For the Lisbon Architecture Triennale I’m working on my new project called Digital Artefacts. The exhibition I’m a part of, Future Perftct, brings together an ensemble of scientists, technologists, designers, futurists and science fiction authors to collectively develop the props, spaces, cultures, machines and narratives of their own brave new future city. In Digital Artefacts I combine installation, performance and video to envision the human body in this future city. The term ‘digital artifact’ is used to describe defects in digital image quality. The most common example of this is the quality change of digital imagery within the use of compression. When I work with several different effects in video software, suddenly the most extreme forms with bizarre colour patterns can occur. These forms usually appear within a fraction of a second and are a direct occurrence of my actions in the physical world. It is this boundary between the psychical and digital world that I search for in my work. T he digital world gives me a new view of the reality, one that is boundary-free, fluid, neither material nor immaterial.
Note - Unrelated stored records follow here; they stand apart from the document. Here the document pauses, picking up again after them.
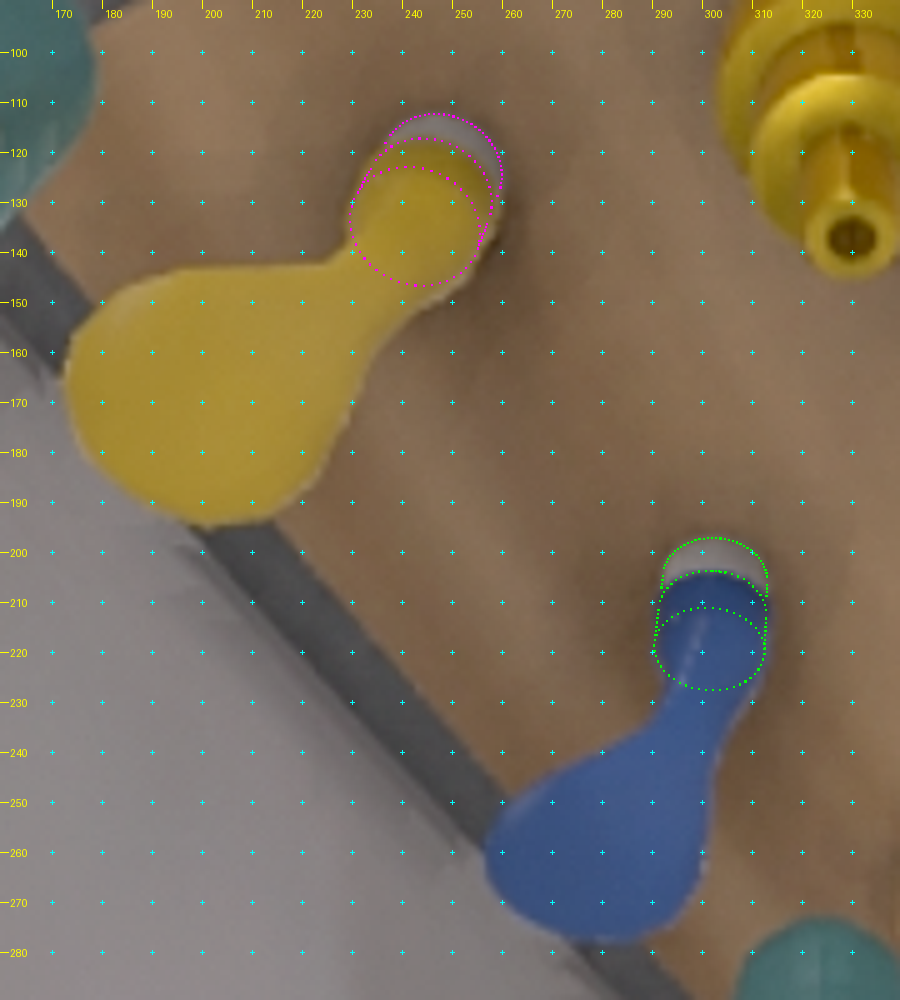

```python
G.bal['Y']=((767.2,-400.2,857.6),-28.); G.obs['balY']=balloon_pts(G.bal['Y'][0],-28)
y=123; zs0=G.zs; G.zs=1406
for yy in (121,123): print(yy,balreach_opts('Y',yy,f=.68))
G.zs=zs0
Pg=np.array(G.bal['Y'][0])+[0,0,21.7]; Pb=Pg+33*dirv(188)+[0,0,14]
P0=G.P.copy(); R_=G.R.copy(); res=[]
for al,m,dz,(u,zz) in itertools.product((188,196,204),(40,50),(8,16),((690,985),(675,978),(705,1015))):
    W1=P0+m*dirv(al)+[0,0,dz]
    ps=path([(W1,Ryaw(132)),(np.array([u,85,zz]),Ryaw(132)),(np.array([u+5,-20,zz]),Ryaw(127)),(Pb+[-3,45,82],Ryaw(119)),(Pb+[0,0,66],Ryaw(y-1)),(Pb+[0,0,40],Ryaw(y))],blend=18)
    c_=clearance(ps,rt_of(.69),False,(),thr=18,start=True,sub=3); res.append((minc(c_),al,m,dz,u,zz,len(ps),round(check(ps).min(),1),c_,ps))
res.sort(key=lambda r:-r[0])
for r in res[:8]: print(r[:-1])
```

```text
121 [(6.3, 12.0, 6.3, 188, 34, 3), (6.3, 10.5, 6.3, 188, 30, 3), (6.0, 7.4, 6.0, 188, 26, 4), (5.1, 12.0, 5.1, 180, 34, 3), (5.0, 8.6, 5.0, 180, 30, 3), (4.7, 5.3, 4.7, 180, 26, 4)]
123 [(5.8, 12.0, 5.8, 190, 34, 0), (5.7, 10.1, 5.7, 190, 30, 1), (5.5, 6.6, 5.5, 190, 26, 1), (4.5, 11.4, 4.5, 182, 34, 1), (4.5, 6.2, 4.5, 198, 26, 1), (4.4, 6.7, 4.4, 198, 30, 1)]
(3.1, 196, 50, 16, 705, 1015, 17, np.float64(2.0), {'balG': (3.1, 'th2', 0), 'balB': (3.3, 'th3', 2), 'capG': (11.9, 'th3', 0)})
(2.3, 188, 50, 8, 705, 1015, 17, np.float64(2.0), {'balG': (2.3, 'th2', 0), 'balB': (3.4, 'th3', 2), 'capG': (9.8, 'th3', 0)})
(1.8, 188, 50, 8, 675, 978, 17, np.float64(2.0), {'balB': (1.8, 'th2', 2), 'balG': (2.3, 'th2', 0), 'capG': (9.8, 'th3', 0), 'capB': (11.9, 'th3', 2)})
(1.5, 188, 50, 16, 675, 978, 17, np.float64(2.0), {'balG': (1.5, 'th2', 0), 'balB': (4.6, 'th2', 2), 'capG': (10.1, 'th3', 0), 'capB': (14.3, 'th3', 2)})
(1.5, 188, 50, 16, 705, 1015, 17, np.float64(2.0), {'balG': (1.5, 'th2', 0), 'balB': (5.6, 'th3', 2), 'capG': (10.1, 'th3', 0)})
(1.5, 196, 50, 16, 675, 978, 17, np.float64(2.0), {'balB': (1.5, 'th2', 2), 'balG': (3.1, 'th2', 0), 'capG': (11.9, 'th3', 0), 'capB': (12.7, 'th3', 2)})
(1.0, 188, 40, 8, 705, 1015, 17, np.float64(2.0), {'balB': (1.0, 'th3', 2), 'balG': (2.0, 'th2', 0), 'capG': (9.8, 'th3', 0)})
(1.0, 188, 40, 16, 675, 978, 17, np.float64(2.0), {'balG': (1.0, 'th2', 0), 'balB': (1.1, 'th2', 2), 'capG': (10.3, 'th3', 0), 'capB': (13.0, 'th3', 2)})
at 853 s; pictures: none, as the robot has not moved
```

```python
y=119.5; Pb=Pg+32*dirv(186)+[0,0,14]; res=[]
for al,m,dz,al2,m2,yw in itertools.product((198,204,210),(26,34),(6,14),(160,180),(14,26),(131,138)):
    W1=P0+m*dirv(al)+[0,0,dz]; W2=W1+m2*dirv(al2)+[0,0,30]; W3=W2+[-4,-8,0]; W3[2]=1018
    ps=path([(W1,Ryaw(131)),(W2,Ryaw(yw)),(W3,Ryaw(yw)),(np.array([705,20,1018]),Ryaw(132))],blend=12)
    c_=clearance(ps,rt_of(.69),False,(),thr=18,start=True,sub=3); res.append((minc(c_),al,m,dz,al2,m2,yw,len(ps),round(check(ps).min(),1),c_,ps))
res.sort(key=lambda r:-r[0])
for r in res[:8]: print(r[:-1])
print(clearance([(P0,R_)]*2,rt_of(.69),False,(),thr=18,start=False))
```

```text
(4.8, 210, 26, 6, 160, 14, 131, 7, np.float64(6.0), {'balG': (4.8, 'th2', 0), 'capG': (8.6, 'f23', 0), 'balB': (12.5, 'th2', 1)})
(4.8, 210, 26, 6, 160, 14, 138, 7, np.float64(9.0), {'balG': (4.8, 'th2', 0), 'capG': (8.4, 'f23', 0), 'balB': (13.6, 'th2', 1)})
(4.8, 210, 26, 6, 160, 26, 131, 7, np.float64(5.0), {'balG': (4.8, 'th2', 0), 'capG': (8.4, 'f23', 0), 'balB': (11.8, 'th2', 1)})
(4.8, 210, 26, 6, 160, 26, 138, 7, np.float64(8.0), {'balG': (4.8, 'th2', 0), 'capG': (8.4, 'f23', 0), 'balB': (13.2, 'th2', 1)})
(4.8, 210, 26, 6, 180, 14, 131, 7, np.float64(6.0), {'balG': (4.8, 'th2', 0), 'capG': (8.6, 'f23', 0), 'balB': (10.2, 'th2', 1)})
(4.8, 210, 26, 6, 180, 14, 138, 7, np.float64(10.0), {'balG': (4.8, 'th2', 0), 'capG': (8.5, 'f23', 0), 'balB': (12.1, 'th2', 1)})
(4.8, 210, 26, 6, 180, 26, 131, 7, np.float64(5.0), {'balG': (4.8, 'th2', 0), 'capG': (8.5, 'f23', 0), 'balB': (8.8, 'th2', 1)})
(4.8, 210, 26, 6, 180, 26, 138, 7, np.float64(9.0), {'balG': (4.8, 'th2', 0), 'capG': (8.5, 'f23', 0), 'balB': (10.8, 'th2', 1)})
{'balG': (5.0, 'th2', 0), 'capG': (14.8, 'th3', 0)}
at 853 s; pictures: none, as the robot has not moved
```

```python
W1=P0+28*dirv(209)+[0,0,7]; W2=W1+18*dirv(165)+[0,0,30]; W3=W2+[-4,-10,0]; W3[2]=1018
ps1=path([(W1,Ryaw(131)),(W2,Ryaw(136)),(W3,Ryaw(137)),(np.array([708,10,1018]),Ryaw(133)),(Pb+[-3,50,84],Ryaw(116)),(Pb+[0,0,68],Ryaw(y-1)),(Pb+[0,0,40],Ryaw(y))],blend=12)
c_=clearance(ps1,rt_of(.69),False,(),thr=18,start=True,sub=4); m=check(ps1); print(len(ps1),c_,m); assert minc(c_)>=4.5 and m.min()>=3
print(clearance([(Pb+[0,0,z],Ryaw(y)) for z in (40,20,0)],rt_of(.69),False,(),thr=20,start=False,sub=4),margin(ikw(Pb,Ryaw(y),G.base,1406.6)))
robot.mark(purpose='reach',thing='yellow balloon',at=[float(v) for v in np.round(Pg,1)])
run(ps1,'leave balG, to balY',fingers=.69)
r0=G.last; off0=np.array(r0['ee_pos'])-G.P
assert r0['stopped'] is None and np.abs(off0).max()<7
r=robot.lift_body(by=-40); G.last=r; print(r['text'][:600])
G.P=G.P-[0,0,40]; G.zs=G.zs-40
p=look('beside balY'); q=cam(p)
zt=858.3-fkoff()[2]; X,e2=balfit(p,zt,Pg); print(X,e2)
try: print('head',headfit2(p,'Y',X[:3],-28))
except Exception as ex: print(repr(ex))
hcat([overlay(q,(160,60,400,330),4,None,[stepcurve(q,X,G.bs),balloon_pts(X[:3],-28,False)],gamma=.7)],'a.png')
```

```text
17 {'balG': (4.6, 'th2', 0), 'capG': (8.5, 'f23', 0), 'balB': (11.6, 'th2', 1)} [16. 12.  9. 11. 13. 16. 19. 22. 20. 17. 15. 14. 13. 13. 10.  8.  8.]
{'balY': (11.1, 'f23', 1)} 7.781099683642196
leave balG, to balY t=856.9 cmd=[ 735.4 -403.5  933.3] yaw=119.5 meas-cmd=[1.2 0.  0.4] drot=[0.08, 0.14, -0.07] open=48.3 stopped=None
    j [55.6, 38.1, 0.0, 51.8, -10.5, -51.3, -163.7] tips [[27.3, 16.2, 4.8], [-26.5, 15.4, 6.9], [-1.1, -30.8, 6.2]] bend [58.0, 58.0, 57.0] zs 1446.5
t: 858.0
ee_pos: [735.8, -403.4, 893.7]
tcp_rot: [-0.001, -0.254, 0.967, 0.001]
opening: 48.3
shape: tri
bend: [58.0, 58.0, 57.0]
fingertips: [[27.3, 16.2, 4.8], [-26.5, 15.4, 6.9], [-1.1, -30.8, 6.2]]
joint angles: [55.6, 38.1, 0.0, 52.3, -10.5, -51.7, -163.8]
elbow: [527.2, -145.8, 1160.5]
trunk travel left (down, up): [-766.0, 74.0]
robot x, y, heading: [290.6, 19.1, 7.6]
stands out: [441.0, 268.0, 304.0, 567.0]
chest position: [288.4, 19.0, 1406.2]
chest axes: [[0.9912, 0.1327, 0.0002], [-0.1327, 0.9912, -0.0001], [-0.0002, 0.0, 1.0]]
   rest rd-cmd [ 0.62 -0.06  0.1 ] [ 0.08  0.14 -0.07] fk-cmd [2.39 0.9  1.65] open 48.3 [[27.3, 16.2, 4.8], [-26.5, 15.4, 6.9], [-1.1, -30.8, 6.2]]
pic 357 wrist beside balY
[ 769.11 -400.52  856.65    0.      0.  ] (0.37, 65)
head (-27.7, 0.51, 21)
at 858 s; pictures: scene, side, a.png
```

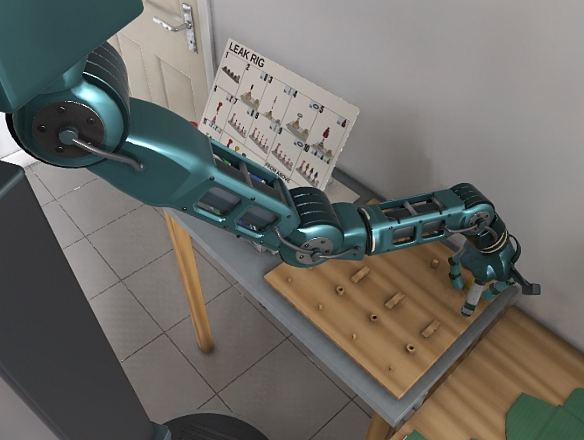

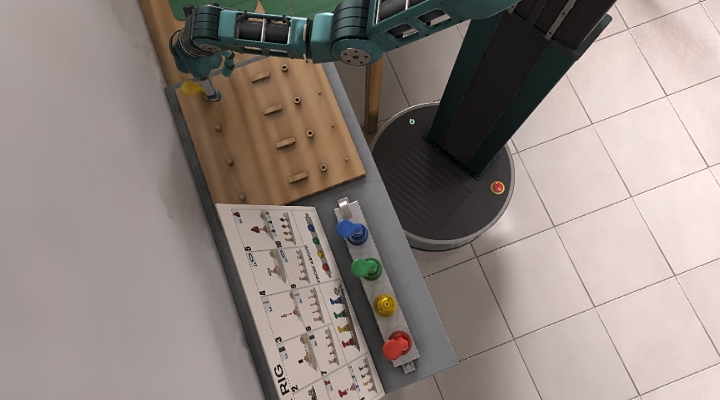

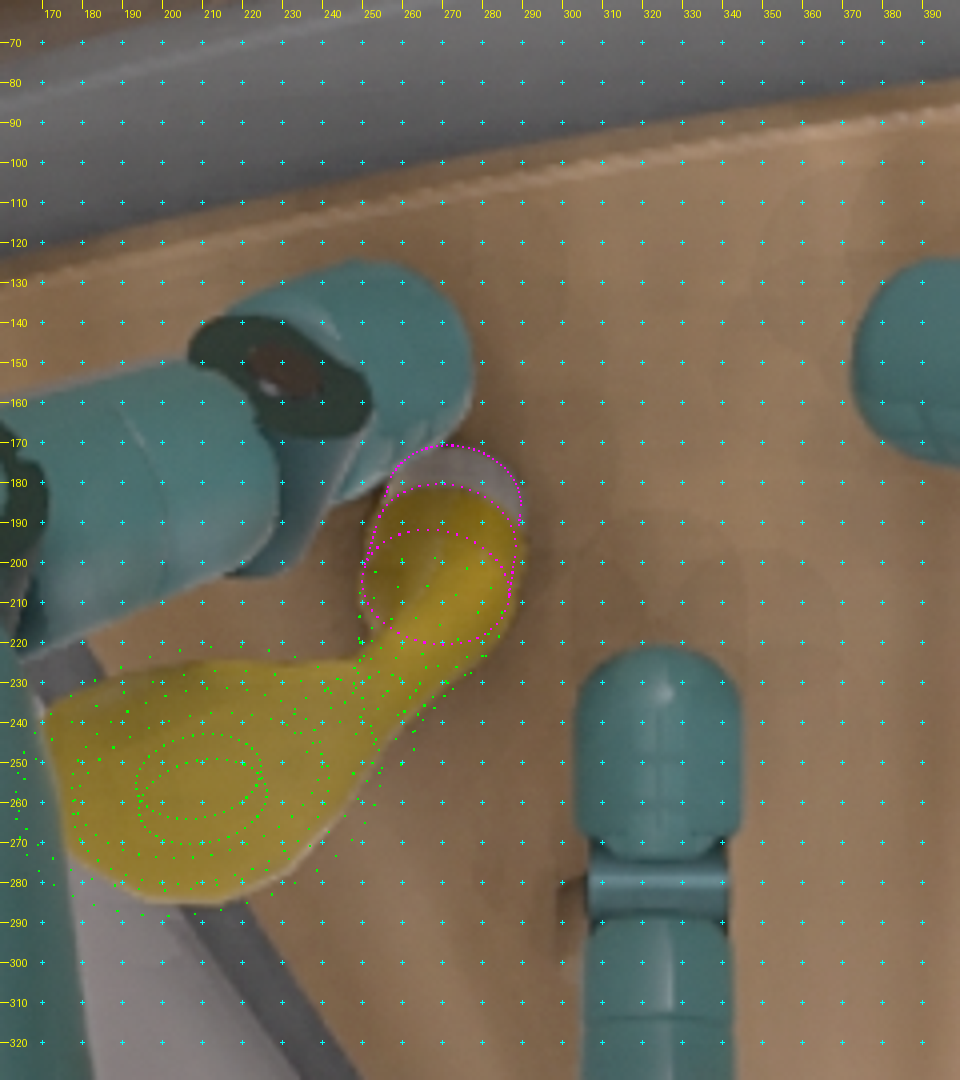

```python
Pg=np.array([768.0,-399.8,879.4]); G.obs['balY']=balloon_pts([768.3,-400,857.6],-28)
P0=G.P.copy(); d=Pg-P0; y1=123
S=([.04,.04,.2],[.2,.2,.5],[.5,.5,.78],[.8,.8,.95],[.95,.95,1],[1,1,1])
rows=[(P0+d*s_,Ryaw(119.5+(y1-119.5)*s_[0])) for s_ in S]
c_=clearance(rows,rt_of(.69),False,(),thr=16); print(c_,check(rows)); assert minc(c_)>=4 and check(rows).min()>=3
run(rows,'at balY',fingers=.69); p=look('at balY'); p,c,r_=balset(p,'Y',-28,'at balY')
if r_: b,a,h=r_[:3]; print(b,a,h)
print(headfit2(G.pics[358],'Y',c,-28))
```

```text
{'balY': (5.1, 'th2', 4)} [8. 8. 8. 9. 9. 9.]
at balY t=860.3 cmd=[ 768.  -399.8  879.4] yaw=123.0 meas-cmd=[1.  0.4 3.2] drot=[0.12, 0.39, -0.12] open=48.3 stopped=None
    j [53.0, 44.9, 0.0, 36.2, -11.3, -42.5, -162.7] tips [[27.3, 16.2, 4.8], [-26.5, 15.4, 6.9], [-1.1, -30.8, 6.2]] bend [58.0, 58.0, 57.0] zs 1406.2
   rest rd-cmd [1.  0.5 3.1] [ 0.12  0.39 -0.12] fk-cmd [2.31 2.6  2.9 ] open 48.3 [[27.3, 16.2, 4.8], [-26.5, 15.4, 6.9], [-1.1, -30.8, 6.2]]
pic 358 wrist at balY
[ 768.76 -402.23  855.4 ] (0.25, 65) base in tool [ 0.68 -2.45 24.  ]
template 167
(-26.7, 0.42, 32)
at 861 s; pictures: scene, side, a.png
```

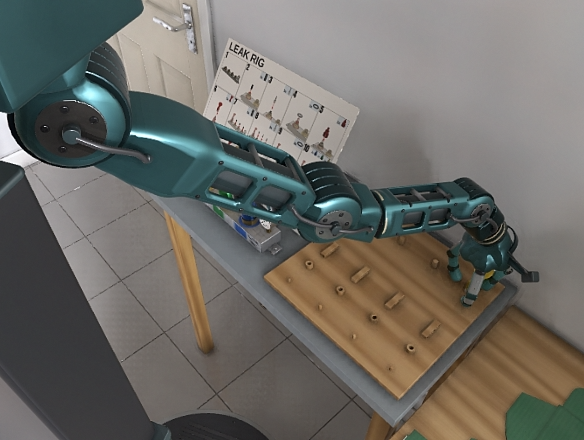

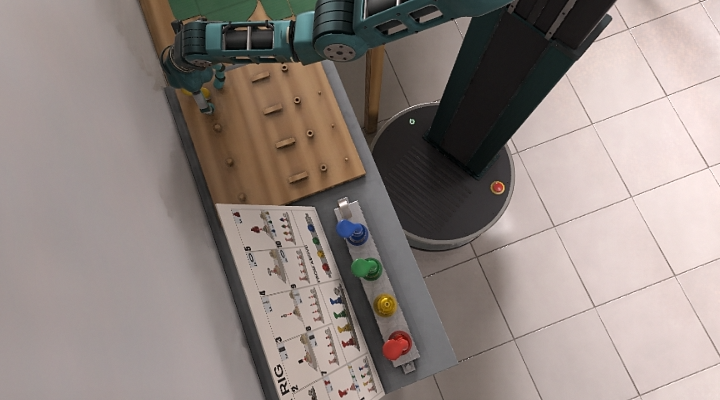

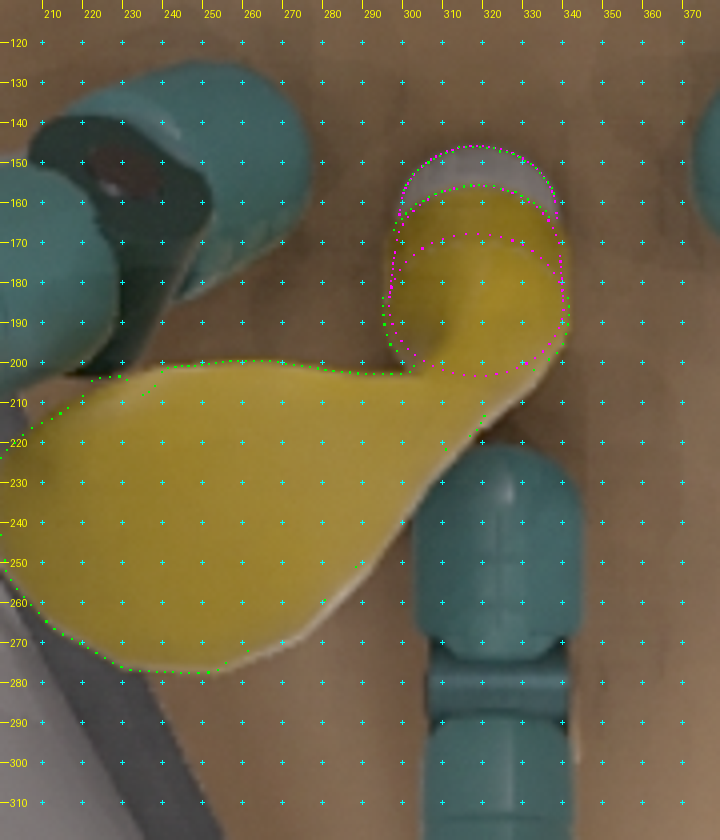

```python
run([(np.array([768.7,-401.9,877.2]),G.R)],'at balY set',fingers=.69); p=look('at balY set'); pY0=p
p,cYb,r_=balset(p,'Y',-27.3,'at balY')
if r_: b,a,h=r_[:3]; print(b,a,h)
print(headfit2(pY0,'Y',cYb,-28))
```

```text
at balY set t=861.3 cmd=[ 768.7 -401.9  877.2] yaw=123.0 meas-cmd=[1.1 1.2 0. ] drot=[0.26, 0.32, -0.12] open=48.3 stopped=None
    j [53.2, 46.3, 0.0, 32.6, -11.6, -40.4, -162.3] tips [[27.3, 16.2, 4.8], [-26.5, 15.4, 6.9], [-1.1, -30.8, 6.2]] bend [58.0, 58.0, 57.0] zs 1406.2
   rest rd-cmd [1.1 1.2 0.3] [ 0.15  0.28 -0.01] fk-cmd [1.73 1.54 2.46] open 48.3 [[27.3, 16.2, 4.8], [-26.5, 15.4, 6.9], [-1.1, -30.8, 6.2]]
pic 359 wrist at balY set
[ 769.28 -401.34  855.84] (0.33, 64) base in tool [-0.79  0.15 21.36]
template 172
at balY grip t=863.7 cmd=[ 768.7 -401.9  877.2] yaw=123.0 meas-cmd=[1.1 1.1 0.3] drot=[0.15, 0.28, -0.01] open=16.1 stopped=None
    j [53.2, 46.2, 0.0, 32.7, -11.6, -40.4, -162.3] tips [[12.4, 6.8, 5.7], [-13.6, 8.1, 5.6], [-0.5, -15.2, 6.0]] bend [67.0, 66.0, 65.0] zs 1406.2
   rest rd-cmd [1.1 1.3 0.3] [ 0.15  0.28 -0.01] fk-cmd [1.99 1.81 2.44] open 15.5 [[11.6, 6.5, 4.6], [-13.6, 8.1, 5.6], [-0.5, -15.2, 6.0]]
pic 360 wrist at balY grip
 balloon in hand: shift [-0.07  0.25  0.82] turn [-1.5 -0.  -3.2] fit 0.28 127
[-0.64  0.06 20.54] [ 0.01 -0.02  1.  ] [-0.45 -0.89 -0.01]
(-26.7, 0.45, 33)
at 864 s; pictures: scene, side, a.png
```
I find ways to translate coming from me: I think at the end of the day people want to shut off all of these external influences, take off their clothes and just be naked.

CO:

What are the tools and means of the future? Elaborate on your vision of fusion between the human body, animalistic elements and technology.

 

BH:

I think a big part of the future is translating and making the digital physical. There is this fear of the digital and its role in the future. Children swiping over a book like it’s an iPad losing their senses. I rather look at it from a different point of view where we bring a sense of romance back to technology. I took a similar approach in my collection A Hunt for High Tech. The ancient idea of going on a hunt, but with a twist. I imagined animals that could be genetically manipulated – part robot, part biological organism. I imagined how they would move in their environment and what they would feel like to touch. I thought about tactile qualities like the direction of hair growth with its dimensionality and the reflective qualities of scales. T he end result is a high-tech fantasy in which the forms suggest that they were not made by hand but were grown in a lab or originated from an alien creature.

CO:

What is/was your biggest investment in the future?

 

BH:

Keep defying genres and disciplines. Even though my work gets branded as either fashion, art or design I’m personally not too aware of this while I’m creating. My work circles around materials and I use different mediums to enhance the qualities and characters of these materials. Within this process I won’t restrain myself to a discipline, the work will choose and create it for me.